Il "primo abbraccio" salverà 50.000 neonati

Veramente suggestiva la campagna lanciata la scorsa settimana dell'OMS mirata alla prevenzione delle patologie e morti neonatali nelle regioni del Pacifico Occidentale: First Embrace, decollata il 5 marzo, si propone di diffondere alcune buone pratiche di assistenza al neonato, attraverso l'utilizzazione di un protocollo semplice da applicare, assolutamente economico ed a basso costo, che, nella sua naturalità e facilità di applicazione, si calcola possa salvare la vita a 50.000 neonati ogni anno entro il 2020.
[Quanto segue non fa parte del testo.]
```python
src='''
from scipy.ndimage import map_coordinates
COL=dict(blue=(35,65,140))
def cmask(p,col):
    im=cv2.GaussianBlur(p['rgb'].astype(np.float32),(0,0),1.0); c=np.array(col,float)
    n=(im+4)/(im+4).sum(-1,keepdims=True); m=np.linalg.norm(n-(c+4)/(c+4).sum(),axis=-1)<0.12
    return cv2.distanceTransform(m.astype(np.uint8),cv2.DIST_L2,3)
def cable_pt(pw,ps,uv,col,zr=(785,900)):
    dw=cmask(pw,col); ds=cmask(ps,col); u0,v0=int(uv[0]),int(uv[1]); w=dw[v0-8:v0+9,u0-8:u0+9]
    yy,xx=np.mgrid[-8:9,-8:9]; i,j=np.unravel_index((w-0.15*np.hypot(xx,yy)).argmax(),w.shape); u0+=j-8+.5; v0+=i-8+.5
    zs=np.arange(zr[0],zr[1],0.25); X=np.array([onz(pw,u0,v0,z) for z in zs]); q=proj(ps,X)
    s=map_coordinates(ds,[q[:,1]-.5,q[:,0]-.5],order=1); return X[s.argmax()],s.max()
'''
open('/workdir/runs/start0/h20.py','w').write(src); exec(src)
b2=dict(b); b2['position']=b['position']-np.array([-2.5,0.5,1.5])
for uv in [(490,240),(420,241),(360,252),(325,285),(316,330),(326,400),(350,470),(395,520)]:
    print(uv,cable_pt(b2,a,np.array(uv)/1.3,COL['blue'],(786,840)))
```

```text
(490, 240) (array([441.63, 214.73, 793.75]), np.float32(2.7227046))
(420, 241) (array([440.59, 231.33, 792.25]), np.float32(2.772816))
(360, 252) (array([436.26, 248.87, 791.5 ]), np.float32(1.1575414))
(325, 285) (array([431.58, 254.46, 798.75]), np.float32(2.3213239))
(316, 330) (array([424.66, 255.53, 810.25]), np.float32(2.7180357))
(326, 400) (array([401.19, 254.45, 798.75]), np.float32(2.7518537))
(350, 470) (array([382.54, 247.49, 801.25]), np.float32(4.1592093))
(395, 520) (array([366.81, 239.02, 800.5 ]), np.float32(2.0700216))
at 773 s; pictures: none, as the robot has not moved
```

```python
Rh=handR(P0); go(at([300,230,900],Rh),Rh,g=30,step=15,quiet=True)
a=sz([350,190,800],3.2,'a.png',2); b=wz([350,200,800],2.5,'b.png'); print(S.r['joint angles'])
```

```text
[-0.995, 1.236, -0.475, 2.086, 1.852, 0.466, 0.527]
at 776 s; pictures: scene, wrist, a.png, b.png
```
Il 50% della mortalità infantile al di sotto dei 5 anni riguarda il primo mese di vita e la EENC (Early Essential Newborne Care) può essere attuata in ogni situazione: l'aspetto suggestivo delle raccomandazioni OMS sta nel prescrivere il primo abbraccio tra madre e bambino, ovvero il contatto a pelle come la prima misura da adottare in ordine di successione temporale e necessaria non solo a stabilire il primo solido legame affettivo, ma soprattutto a fornire al neonato sia il calore che le difese immunitarie capaci di proteggerlo da infezioni e complicazioni rischiose alla nascita. Secondo il protocollo raccomandato solo dopo il primo contatto di pelle fra madre e bambino si dovrebbe provvedere a recidere e chiudere il cordone ombelicale e solo dopo la prima poppata a base di colostro (prodotto dalla ghiandola mammaria prima del latte e potente veicolo di prima immunizzazione del neonato) si dovrà procedere ad altre misure di prevenzione , quali somministrazione di vitamina K, profilassi oculare, esami di routine e pesatura.

La campagna primo abbraccio nasce da una iniziativa Unicef, che a maggio 2014 ha pubblicato un piano d'azione 2014-2020 per la salute dei neonati nelle zone del Pacifico Occidentale. In effetti credenze, pregiudizi, costumi ed abitudini locali possono rappresentare un ostacolo all'adozione di queste semplici buone pratiche e pertanto si ritiene importante la campagna informativa e la diffusione delle conoscenze tra gli operatori sanitari e la popolazione delle zone a rischio.